Vietnam generated yet another ironic twist: It fed the Kremlin's hubris. The resulting invasion and defeat in Afghanistan generated a ripple. Coupled with the more profound ripping of the Soviet bloc by nationalism and economic and political dysfunction, the resulting watershed proved the undoing of communism in Europe. Had we not effectively stayed containment's course, Soviet totalitarianism would have prevailed.

Optimists called the Cold War's demise the "end of history." History's challenges would not relent, however. A clash of civilizations emerged that now pits Western liberalism against Islamic radicalism with Iraq arguably serving as either a misguided detour, an incendiary booster to militancy or, still possibly, a victory of sorts.

This brings us to Afghanistan where the battle is now fought. America's intervention into central Asia's cockpit begs the question: Would a U.S. retreat mark merely a battle lost or the first domino to fall to Osama bin Laden's vision? In the latter case, do the possible consequences - increased regional radicalization and global terrorism - compare with the 20th century's unrealized negative watersheds that the success of fascism or communism posed? Or can Afghanistan's neighbors resist on their own coupled with offshore American support and prevent metastasis?

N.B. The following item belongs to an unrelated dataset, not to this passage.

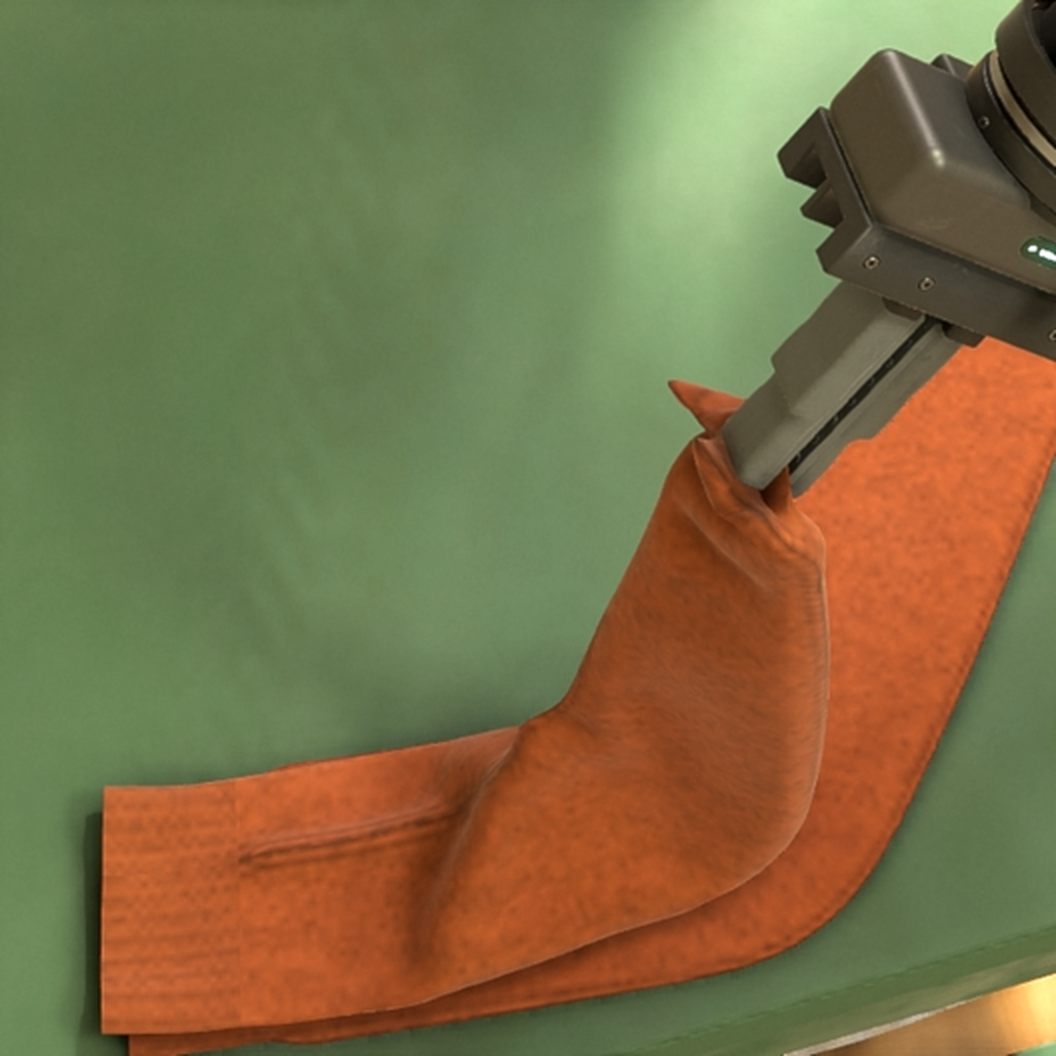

The answer will turn on the ability of surrounding regimes to immunize themselves from infection. Pakistan, Iran and the former Soviet republics to the north have demonstrated a brutal capacity to suppress political violence to ensure survival. This suggests that even were Afghanistan to become a terrorist haven, the neighborhood can adapt and resist as Pakistan's military defeat of the Taliban in the Swat Valley demonstrated.

That said, the United States can retreat from the region. This would leave the Afghans to their own devices -- as Washington left Southeast Asia, Somalia, Lebanon to theirs -- to resolve affairs America cannot. The White House then can rebuild its strategic dikes on friendlier soil in neighboring nations and elsewhere and intervene in Afghanistan, if necessary, in limited targeted missions to strike terrorists and their havens as it repeatedly has done in Somalia. In that event, the United States may look back at Afghanistan -- like Vietnam -- as one battle lost but clearly not a watershed event.

Still, the pity of a failed American undertaking lies in the opportunity lost. Had Washington mustered a competent occupation, had it concentrated precious military and nation building resources early in the occupation when Afghan society was most malleable, the events begun in 2001 would not only have marked the positive transformation of a country, but, quite possibly, a positive regional and global watershed as well.